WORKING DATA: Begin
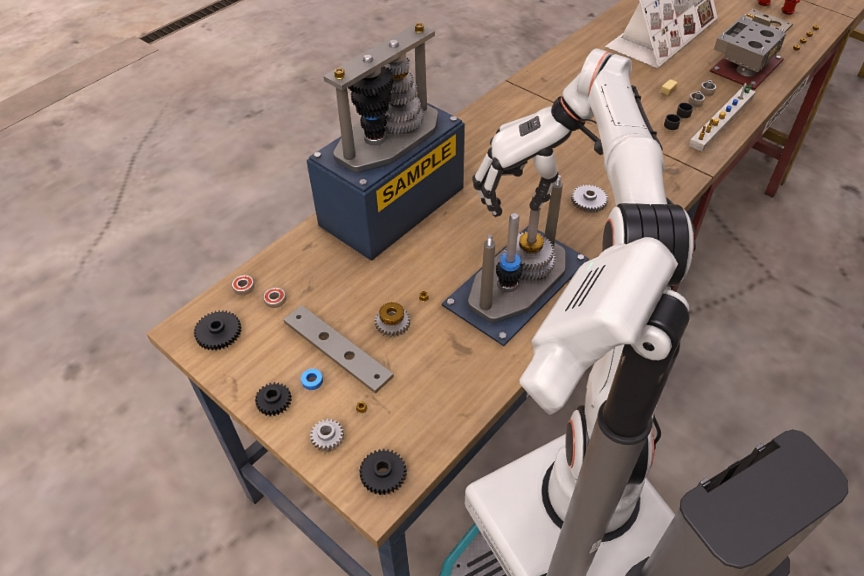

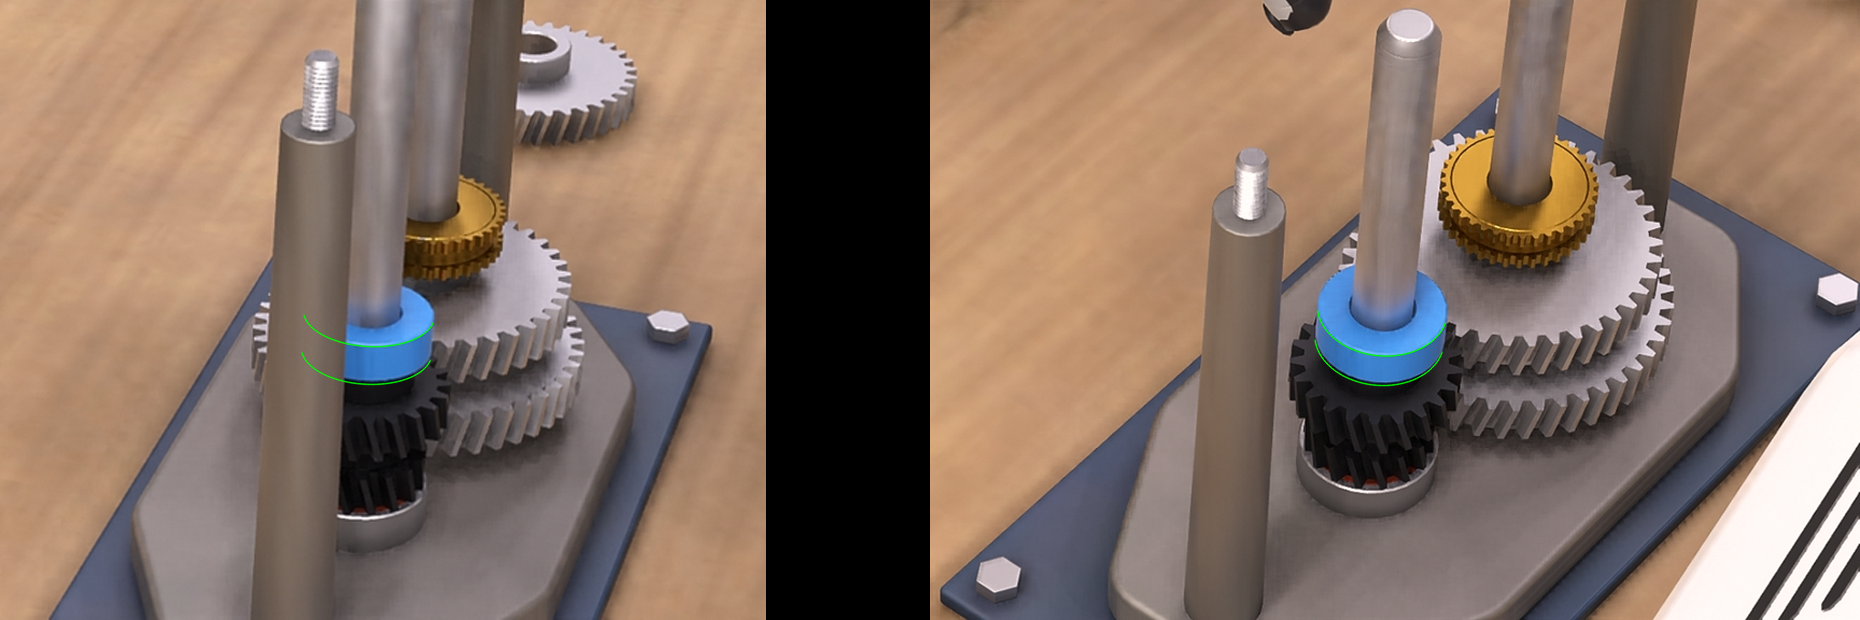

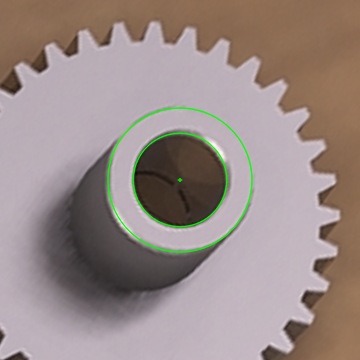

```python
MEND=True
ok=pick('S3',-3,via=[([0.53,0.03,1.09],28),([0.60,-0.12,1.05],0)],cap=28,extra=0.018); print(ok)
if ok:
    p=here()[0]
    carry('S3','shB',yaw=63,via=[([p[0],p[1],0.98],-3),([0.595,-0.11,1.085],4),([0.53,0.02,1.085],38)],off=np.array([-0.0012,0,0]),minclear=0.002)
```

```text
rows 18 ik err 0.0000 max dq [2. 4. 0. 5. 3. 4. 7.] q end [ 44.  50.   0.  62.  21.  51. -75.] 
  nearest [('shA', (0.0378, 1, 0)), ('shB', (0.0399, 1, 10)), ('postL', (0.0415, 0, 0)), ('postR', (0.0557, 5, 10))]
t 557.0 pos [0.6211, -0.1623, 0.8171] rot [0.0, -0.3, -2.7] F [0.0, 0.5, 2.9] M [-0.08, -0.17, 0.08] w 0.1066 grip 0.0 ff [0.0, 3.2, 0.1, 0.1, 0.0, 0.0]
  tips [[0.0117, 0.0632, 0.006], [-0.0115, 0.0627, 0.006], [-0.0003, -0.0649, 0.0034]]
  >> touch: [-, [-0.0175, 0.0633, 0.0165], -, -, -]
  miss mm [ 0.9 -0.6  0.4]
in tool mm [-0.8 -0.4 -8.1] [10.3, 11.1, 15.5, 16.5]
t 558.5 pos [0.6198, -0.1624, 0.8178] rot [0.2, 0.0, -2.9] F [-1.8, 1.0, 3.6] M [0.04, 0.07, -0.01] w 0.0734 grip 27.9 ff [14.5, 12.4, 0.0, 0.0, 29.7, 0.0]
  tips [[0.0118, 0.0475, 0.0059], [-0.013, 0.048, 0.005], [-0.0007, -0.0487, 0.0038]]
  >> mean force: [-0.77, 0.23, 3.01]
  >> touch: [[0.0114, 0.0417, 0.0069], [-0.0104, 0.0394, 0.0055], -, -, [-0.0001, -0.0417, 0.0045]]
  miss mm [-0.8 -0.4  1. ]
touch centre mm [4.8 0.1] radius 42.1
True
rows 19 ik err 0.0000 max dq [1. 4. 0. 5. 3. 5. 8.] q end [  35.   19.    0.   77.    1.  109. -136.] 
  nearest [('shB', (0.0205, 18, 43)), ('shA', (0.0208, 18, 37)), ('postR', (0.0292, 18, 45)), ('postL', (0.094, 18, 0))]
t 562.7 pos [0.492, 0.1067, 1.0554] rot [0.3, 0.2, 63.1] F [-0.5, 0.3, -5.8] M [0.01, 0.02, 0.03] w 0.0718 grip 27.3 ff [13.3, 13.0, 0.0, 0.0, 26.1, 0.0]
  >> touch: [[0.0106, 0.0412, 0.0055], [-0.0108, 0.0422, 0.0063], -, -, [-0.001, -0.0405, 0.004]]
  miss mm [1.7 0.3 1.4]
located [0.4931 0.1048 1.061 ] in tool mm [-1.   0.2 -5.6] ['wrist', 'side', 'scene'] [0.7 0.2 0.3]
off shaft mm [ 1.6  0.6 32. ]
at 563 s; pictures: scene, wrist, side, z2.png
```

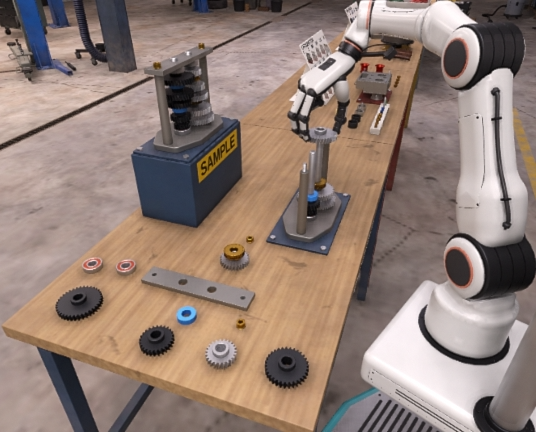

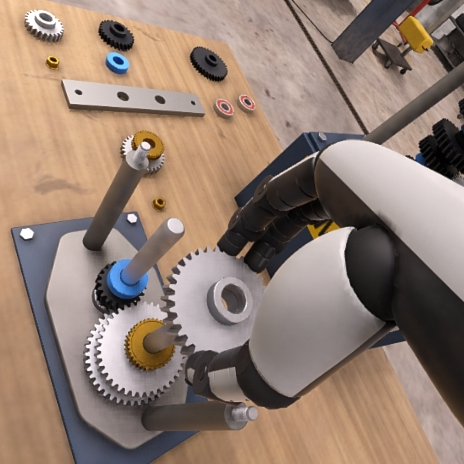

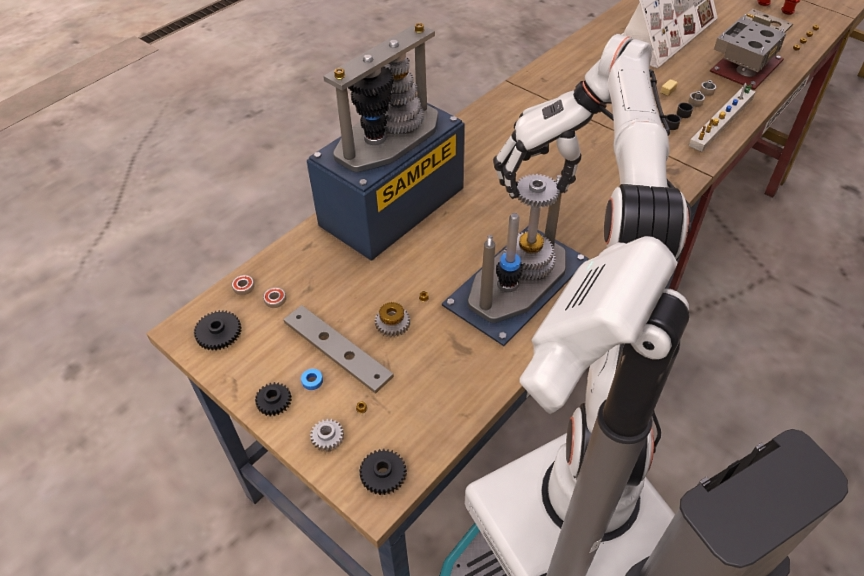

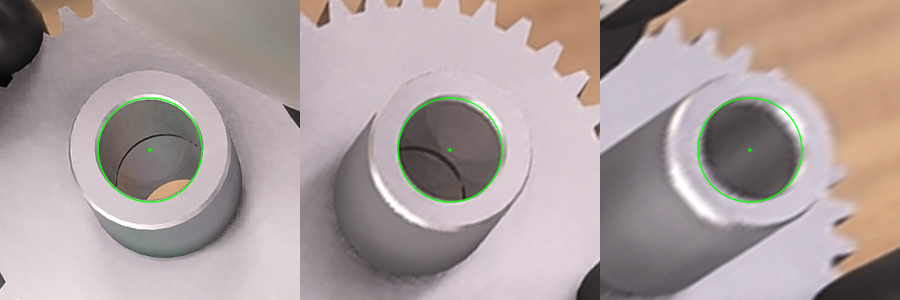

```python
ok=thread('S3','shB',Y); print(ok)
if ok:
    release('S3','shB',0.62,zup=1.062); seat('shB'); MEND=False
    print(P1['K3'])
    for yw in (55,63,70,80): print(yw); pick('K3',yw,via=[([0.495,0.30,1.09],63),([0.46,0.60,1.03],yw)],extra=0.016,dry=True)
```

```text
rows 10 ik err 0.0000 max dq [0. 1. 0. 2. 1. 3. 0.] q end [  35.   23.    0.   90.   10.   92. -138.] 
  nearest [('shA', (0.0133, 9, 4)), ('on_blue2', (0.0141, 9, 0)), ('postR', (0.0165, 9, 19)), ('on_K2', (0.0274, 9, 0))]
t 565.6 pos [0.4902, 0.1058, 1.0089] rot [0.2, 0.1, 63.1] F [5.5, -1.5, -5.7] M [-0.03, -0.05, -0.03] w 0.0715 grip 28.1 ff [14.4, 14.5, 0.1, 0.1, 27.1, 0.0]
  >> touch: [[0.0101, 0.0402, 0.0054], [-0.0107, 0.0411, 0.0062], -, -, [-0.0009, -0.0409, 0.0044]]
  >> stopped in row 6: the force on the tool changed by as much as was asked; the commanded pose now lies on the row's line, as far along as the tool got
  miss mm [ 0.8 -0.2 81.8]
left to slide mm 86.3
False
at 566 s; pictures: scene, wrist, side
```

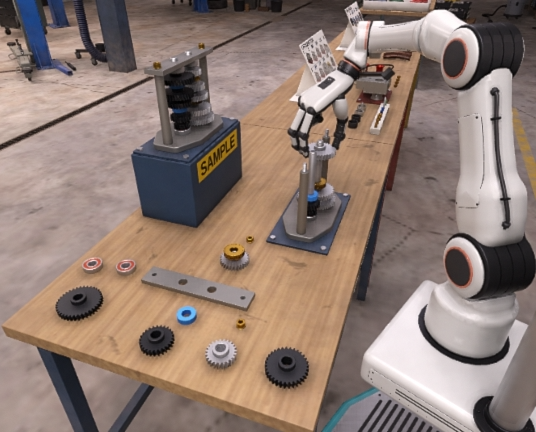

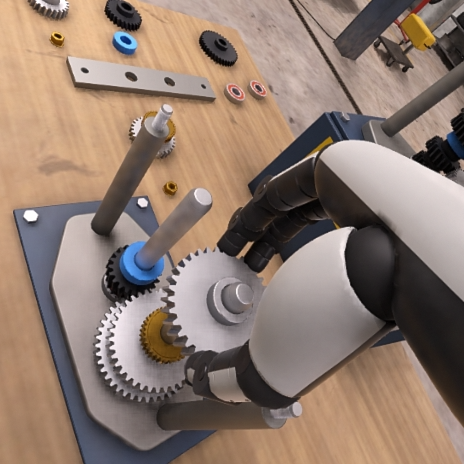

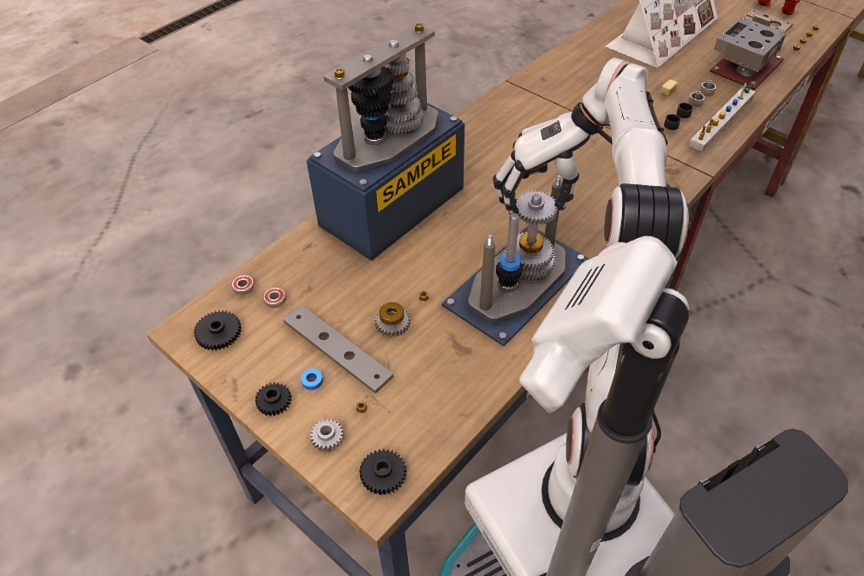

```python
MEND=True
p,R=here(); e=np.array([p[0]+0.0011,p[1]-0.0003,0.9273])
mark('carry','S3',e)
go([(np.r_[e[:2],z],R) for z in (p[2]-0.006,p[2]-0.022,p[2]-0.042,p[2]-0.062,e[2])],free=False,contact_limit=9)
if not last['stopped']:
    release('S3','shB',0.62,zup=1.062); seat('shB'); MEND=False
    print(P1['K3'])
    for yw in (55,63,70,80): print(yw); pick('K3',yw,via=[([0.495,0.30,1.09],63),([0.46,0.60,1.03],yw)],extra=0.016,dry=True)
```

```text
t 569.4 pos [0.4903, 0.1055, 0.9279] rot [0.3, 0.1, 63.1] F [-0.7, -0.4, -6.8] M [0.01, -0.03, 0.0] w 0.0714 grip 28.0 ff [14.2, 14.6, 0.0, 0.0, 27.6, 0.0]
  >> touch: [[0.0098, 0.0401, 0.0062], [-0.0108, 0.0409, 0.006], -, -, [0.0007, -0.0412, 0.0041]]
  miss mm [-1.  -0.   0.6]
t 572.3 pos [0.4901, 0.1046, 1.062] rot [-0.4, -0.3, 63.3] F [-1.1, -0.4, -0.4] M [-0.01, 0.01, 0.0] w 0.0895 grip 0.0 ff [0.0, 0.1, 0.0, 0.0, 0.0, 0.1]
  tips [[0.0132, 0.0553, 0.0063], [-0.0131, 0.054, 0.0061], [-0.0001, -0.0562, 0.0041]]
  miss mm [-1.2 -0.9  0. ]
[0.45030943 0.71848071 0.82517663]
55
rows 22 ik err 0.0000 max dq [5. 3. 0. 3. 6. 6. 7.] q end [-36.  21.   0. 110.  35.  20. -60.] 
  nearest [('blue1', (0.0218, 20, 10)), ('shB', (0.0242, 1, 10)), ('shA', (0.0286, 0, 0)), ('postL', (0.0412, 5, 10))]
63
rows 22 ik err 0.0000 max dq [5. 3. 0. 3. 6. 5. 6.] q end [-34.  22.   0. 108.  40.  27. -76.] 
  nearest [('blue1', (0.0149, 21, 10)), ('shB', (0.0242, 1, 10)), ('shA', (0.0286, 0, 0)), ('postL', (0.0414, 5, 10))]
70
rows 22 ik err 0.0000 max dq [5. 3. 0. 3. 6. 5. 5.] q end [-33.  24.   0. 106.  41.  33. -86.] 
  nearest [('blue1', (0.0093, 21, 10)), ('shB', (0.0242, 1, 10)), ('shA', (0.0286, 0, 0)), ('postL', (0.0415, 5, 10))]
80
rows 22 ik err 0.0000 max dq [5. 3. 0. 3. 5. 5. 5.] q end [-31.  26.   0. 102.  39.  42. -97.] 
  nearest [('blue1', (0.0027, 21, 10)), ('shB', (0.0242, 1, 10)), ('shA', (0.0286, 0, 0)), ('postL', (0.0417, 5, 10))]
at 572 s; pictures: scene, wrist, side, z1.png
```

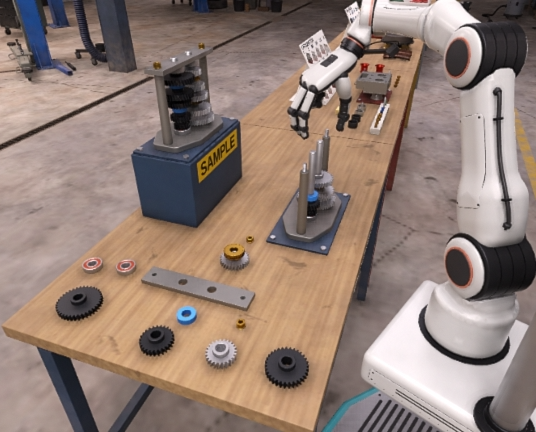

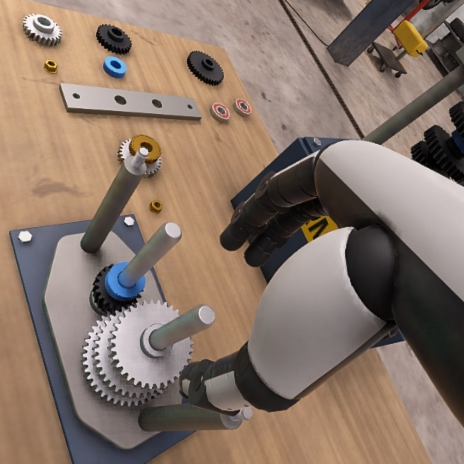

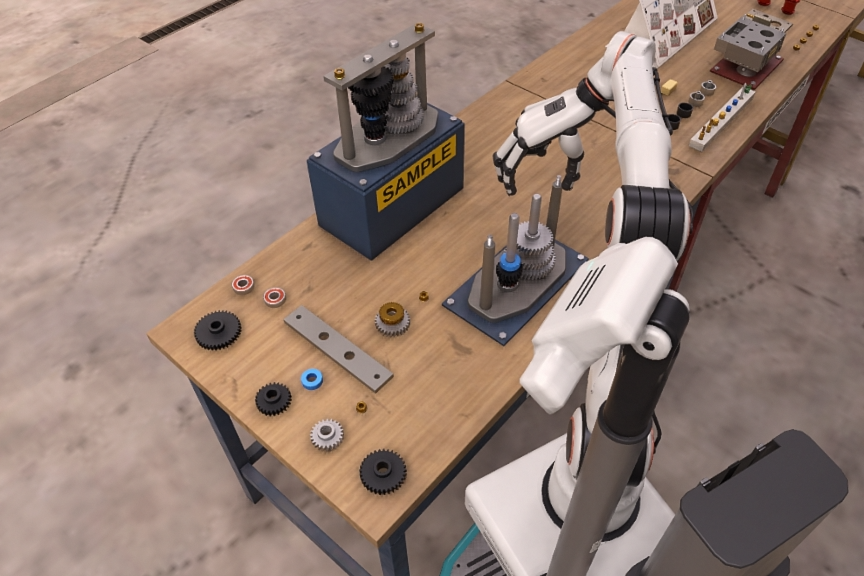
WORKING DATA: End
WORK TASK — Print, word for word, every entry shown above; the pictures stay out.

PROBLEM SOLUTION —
```python
MEND=True
ok=pick('S3',-3,via=[([0.53,0.03,1.09],28),([0.60,-0.12,1.05],0)],cap=28,extra=0.018); print(ok)
if ok:
    p=here()[0]
    carry('S3','shB',yaw=63,via=[([p[0],p[1],0.98],-3),([0.595,-0.11,1.085],4),([0.53,0.02,1.085],38)],off=np.array([-0.0012,0,0]),minclear=0.002)
```

```text
rows 18 ik err 0.0000 max dq [2. 4. 0. 5. 3. 4. 7.] q end [ 44.  50.   0.  62.  21.  51. -75.] 
  nearest [('shA', (0.0378, 1, 0)), ('shB', (0.0399, 1, 10)), ('postL', (0.0415, 0, 0)), ('postR', (0.0557, 5, 10))]
t 557.0 pos [0.6211, -0.1623, 0.8171] rot [0.0, -0.3, -2.7] F [0.0, 0.5, 2.9] M [-0.08, -0.17, 0.08] w 0.1066 grip 0.0 ff [0.0, 3.2, 0.1, 0.1, 0.0, 0.0]
  tips [[0.0117, 0.0632, 0.006], [-0.0115, 0.0627, 0.006], [-0.0003, -0.0649, 0.0034]]
  >> touch: [-, [-0.0175, 0.0633, 0.0165], -, -, -]
  miss mm [ 0.9 -0.6  0.4]
in tool mm [-0.8 -0.4 -8.1] [10.3, 11.1, 15.5, 16.5]
t 558.5 pos [0.6198, -0.1624, 0.8178] rot [0.2, 0.0, -2.9] F [-1.8, 1.0, 3.6] M [0.04, 0.07, -0.01] w 0.0734 grip 27.9 ff [14.5, 12.4, 0.0, 0.0, 29.7, 0.0]
  tips [[0.0118, 0.0475, 0.0059], [-0.013, 0.048, 0.005], [-0.0007, -0.0487, 0.0038]]
  >> mean force: [-0.77, 0.23, 3.01]
  >> touch: [[0.0114, 0.0417, 0.0069], [-0.0104, 0.0394, 0.0055], -, -, [-0.0001, -0.0417, 0.0045]]
  miss mm [-0.8 -0.4  1. ]
touch centre mm [4.8 0.1] radius 42.1
True
rows 19 ik err 0.0000 max dq [1. 4. 0. 5. 3. 5. 8.] q end [  35.   19.    0.   77.    1.  109. -136.] 
  nearest [('shB', (0.0205, 18, 43)), ('shA', (0.0208, 18, 37)), ('postR', (0.0292, 18, 45)), ('postL', (0.094, 18, 0))]
t 562.7 pos [0.492, 0.1067, 1.0554] rot [0.3, 0.2, 63.1] F [-0.5, 0.3, -5.8] M [0.01, 0.02, 0.03] w 0.0718 grip 27.3 ff [13.3, 13.0, 0.0, 0.0, 26.1, 0.0]
  >> touch: [[0.0106, 0.0412, 0.0055], [-0.0108, 0.0422, 0.0063], -, -, [-0.001, -0.0405, 0.004]]
  miss mm [1.7 0.3 1.4]
located [0.4931 0.1048 1.061 ] in tool mm [-1.   0.2 -5.6] ['wrist', 'side', 'scene'] [0.7 0.2 0.3]
off shaft mm [ 1.6  0.6 32. ]
at 563 s; pictures: scene, wrist, side, z2.png
```





```python
ok=thread('S3','shB',Y); print(ok)
if ok:
    release('S3','shB',0.62,zup=1.062); seat('shB'); MEND=False
    print(P1['K3'])
    for yw in (55,63,70,80): print(yw); pick('K3',yw,via=[([0.495,0.30,1.09],63),([0.46,0.60,1.03],yw)],extra=0.016,dry=True)
```

```text
rows 10 ik err 0.0000 max dq [0. 1. 0. 2. 1. 3. 0.] q end [  35.   23.    0.   90.   10.   92. -138.] 
  nearest [('shA', (0.0133, 9, 4)), ('on_blue2', (0.0141, 9, 0)), ('postR', (0.0165, 9, 19)), ('on_K2', (0.0274, 9, 0))]
t 565.6 pos [0.4902, 0.1058, 1.0089] rot [0.2, 0.1, 63.1] F [5.5, -1.5, -5.7] M [-0.03, -0.05, -0.03] w 0.0715 grip 28.1 ff [14.4, 14.5, 0.1, 0.1, 27.1, 0.0]
  >> touch: [[0.0101, 0.0402, 0.0054], [-0.0107, 0.0411, 0.0062], -, -, [-0.0009, -0.0409, 0.0044]]
  >> stopped in row 6: the force on the tool changed by as much as was asked; the commanded pose now lies on the row's line, as far along as the tool got
  miss mm [ 0.8 -0.2 81.8]
left to slide mm 86.3
False
at 566 s; pictures: scene, wrist, side
```




```python
MEND=True
p,R=here(); e=np.array([p[0]+0.0011,p[1]-0.0003,0.9273])
mark('carry','S3',e)
go([(np.r_[e[:2],z],R) for z in (p[2]-0.006,p[2]-0.022,p[2]-0.042,p[2]-0.062,e[2])],free=False,contact_limit=9)
if not last['stopped']:
    release('S3','shB',0.62,zup=1.062); seat('shB'); MEND=False
    print(P1['K3'])
    for yw in (55,63,70,80): print(yw); pick('K3',yw,via=[([0.495,0.30,1.09],63),([0.46,0.60,1.03],yw)],extra=0.016,dry=True)
```

```text
t 569.4 pos [0.4903, 0.1055, 0.9279] rot [0.3, 0.1, 63.1] F [-0.7, -0.4, -6.8] M [0.01, -0.03, 0.0] w 0.0714 grip 28.0 ff [14.2, 14.6, 0.0, 0.0, 27.6, 0.0]
  >> touch: [[0.0098, 0.0401, 0.0062], [-0.0108, 0.0409, 0.006], -, -, [0.0007, -0.0412, 0.0041]]
  miss mm [-1.  -0.   0.6]
t 572.3 pos [0.4901, 0.1046, 1.062] rot [-0.4, -0.3, 63.3] F [-1.1, -0.4, -0.4] M [-0.01, 0.01, 0.0] w 0.0895 grip 0.0 ff [0.0, 0.1, 0.0, 0.0, 0.0, 0.1]
  tips [[0.0132, 0.0553, 0.0063], [-0.0131, 0.054, 0.0061], [-0.0001, -0.0562, 0.0041]]
  miss mm [-1.2 -0.9  0. ]
[0.45030943 0.71848071 0.82517663]
55
rows 22 ik err 0.0000 max dq [5. 3. 0. 3. 6. 6. 7.] q end [-36.  21.   0. 110.  35.  20. -60.] 
  nearest [('blue1', (0.0218, 20, 10)), ('shB', (0.0242, 1, 10)), ('shA', (0.0286, 0, 0)), ('postL', (0.0412, 5, 10))]
63
rows 22 ik err 0.0000 max dq [5. 3. 0. 3. 6. 5. 6.] q end [-34.  22.   0. 108.  40.  27. -76.] 
  nearest [('blue1', (0.0149, 21, 10)), ('shB', (0.0242, 1, 10)), ('shA', (0.0286, 0, 0)), ('postL', (0.0414, 5, 10))]
70
rows 22 ik err 0.0000 max dq [5. 3. 0. 3. 6. 5. 5.] q end [-33.  24.   0. 106.  41.  33. -86.] 
  nearest [('blue1', (0.0093, 21, 10)), ('shB', (0.0242, 1, 10)), ('shA', (0.0286, 0, 0)), ('postL', (0.0415, 5, 10))]
80
rows 22 ik err 0.0000 max dq [5. 3. 0. 3. 5. 5. 5.] q end [-31.  26.   0. 102.  39.  42. -97.] 
  nearest [('blue1', (0.0027, 21, 10)), ('shB', (0.0242, 1, 10)), ('shA', (0.0286, 0, 0)), ('postL', (0.0417, 5, 10))]
at 572 s; pictures: scene, wrist, side, z1.png
```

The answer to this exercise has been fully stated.